How to jump-start an online program
Schools contemplating a move toward online education can benefit from the experiences — good and bad — of the early adopters. Based on our interviews with veteran faculty and consultants, we offer these guidelines:
Take seriously the concerns and fears of stakeholders by highlighting how other schools have addressed these issues.
Ensure that the administration is fully committed to online teaching and communicate that commitment to faculty.
Ease into the digital age by encouraging faculty to go paperless, post materials for their classes online, set up online discussion forums, or use video conferencing for students unable to attend a lecture.
Start small by offering a sampling of online courses taught by faculty who are on board. Their success and testimony will win over more reluctant faculty.
Get the buy-in of key senior faculty who have more influence and hold greater respect among their colleagues.
Make training available in-house, through an outside resource, or by assigning mentors.
Encourage faculty to team-teach an online course, matching digital veterans with colleagues who are less secure in their technological skills.
Consider offering a bonus or easing the teaching load for faculty designing and teaching an online course for the first time.
Just as seasoned faculty members are constantly tweaking classroom courses that they have taught for years, so are online instructors always on the lookout for improvements in content and in the delivery of that content. To promote camaraderie, one professor told us that he asks students who are separated by hundreds of miles to collaborate on practical projects. “The delivery becomes as important as the product,” he said.
Another professor has introduced a way to cut expenses for students and at the same time, build community. Rather than requiring students to buy several expensive textbooks, he forms teams of students and suggests each person purchase a different book to review or summarize and discuss the findings with the group. “You learn a lot by explaining to others what you’ve learned,” he says. “This not only decreases costs for students, it also results in better learning as the student becomes the teacher or facilitator in discussions.”
Columbia Theological Seminary has been hesitant to join the wave of schools embracing online education. A few faculty members are champions of online teaching, but other faculty members are doubtful as to its efficacy and wary of its expense.
Community life is a major part of the ethos of the Decatur, Georgia, institution, with chapel conducted four times a week, communion offered on Fridays, and on-campus housing provided for seminarians and faculty members. To some, offering online courses feels like a distraction from that shared life.

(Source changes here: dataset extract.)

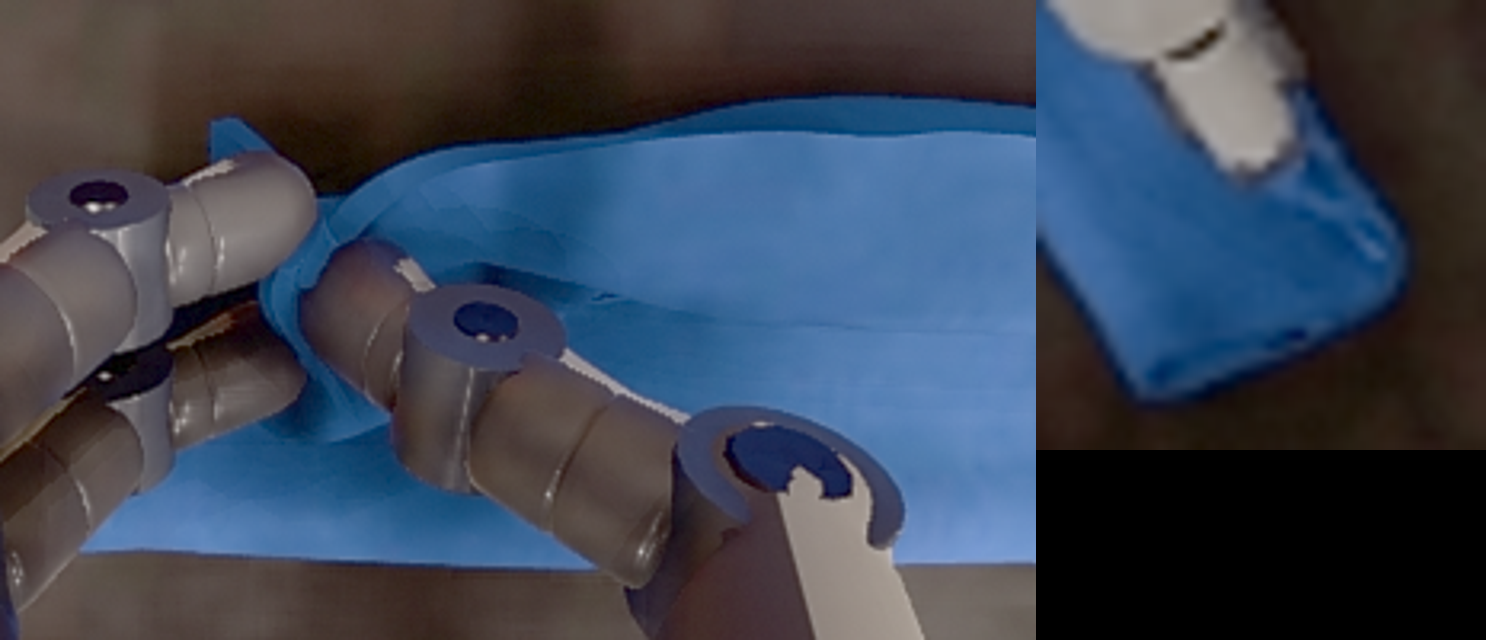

Before launching any initiative, the faculty wants to know what the costs will be in terms of technology, teaching loads, and time commitments. “Better caution today than regret tomorrow” is the general feeling. Specific questions they have regarding a move to online education include: Do we have the necessary infrastructure in place? What kind of training will be available for digital newcomers? Have faculty and staff fully bought into the online education concept?
Ironically, looking for these answers inspires a final pragmatic question for the administration to tackle: Is it too late to enter what appears to be a saturated market? Dozens of theological schools in North America are offering entire graduate degree programs online. Many of these schools have been tweaking their digital delivery process for 10 or even 20 years. How can a school such as Columbia, with limited experience, hope to compete against these pioneers? In short, they ask, should we even try? They consider that perhaps a wiser path forward is to build their brand as a beautiful residential seminary where students and faculty live, learn, and worship in community with each other.